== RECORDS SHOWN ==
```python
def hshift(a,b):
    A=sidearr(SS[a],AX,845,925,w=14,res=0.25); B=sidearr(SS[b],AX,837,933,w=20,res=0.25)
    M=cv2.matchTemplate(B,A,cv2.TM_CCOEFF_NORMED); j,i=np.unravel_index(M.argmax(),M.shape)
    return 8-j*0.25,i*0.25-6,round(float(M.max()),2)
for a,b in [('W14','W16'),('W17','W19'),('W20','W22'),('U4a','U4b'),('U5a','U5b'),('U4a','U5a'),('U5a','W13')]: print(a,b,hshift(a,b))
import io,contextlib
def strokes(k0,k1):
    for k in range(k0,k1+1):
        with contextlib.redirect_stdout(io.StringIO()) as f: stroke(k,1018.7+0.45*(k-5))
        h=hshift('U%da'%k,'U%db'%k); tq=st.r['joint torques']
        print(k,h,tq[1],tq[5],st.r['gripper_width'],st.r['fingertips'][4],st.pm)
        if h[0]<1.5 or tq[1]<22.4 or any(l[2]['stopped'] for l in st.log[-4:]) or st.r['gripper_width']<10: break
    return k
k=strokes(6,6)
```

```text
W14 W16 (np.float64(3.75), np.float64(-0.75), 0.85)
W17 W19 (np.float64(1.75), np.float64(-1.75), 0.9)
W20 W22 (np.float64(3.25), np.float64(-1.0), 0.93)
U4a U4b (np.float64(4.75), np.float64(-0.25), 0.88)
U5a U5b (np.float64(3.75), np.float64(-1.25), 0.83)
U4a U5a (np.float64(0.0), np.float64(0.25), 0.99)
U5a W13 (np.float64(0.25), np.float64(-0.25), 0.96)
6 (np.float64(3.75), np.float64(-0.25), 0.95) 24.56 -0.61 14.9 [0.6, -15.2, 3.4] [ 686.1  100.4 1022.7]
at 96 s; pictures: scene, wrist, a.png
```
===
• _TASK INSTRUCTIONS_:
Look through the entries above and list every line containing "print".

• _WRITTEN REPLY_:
for a,b in [('W14','W16'),('W17','W19'),('W20','W22'),('U4a','U4b'),('U5a','U5b'),('U4a','U5a'),('U5a','W13')]: print(a,b,hshift(a,b))
        print(k,h,tq[1],tq[5],st.r['gripper_width'],st.r['fingertips'][4],st.pm)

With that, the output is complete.